1+2+3+…+(n- 1)=(n- 1)n/2

Add 1 to both sides of the equation and you will get:

1+2+3+…+n =(n- 1)n/2+ 1

namely

n(n+ 1)/2 =(n- 1)n/2+ 1

Have after expansion

n^2 / 2 + n / 2 = n^2 / 2 - n / 2 + 1

It can be seen that n = 1 is the only solution of this equation.

That is to say,1+2+3+…+n = n (n+1)/2 is only valid when n = 1

There is a very hidden and funny mistake in this reasoning process. After adding 1 to both sides of the equation, the left side of the equation should be

1+2+3+…+(n-2)+(n- 1)+ 1

1 yuan equals 1 min?

I want to empty your wallet with the power of mathematics! Please see:

1 yuan = 100 point = (10 point) 2 = (0. 1 yuan) 2 = 0.0 1 yuan = 1 point.

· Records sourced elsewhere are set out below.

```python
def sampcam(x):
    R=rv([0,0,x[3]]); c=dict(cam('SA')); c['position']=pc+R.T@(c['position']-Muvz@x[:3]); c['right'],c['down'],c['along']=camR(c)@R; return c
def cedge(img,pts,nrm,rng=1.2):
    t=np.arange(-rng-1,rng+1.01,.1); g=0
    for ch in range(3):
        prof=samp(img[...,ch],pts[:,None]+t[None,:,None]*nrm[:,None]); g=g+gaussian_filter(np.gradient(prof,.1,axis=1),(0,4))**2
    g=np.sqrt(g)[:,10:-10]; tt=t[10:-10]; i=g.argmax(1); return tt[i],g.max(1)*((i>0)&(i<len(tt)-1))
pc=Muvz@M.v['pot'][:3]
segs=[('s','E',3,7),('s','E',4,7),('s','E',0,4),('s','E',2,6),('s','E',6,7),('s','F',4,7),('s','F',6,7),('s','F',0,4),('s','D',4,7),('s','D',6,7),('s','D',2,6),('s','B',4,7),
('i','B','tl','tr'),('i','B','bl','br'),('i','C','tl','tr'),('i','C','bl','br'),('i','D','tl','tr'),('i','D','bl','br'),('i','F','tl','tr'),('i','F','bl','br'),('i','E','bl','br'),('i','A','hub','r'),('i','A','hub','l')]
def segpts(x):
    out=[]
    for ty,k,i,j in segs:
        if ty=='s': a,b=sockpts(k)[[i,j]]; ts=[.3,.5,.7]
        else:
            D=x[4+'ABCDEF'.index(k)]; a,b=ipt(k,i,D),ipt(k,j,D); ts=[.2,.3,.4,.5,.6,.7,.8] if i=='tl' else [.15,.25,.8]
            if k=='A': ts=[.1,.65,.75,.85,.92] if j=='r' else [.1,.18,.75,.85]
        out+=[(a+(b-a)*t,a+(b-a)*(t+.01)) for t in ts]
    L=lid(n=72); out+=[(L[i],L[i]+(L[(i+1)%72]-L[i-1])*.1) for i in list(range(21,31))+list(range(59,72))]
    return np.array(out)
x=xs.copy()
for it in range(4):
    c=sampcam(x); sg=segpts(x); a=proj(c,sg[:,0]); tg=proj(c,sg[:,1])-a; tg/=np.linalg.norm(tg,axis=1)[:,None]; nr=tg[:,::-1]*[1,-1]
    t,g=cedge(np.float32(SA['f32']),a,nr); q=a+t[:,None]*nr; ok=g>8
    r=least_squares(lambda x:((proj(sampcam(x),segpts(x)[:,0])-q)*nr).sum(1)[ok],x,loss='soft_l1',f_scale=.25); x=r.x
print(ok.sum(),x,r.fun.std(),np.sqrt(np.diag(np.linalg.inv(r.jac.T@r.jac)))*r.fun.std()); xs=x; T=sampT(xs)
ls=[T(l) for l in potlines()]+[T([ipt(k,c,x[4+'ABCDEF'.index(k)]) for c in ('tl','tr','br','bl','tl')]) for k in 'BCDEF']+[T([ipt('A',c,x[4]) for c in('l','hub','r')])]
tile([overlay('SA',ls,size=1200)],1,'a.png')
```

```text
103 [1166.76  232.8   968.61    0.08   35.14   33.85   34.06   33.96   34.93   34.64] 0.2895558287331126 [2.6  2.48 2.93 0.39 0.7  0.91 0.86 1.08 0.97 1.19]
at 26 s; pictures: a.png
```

I have been trying to deceive children with this, because primary school (or even middle school) education ignores a very important idea: units should also participate in the operation. In fact, "100 = (10) 2" is not valid, and the square of "100" should be "100", just as the square of "100" is "/kloc-0".

The Tragedy of Mathematical Induction (1)

The following "proof" was given by the mathematician George Boya: Given any N horses, it can be proved that all the N horses are of the same color.

Induction n: First of all, when n = 1, the proposition is obviously established. If the proposition holds for n = k, consider the case of n = k+ 1: because {# 1, # 2, ..., # k} these k horses are the same color, {# 2, # 3, ..., # k+ 1} these k horses.

The mistake of this proof is that n = 2 cannot be deduced from n = 1, although this induction is correct when n is large. This is a strange example of a mistake in mathematical induction: there is nothing wrong with the basic situation and inductive reasoning, but it is stuck at a certain step in the inductive process.

The Tragedy of Mathematical Induction (2)

Next, let me prove to you that all positive integers are equal.

In order to prove this, it is only necessary to explain that for any two positive integers a and b, there is a = b.

To prove this, it is only necessary to explain that for all positive integers n, if max(a, b) = n, then a = b.

We generalize n. When n = 1, because both A and B are positive integers, both A and B must be equal to 1, so A = B. If n = k, the proposition holds. We assume that max(a, b) = k+ 1. Then max(a- 1, b- 1) = k, and from the inductive hypothesis, a- 1 = b- 1, that is, a = b.

The problem is that a- 1 or b- 1 may not be a positive integer, so the inductive hypothesis cannot be applied.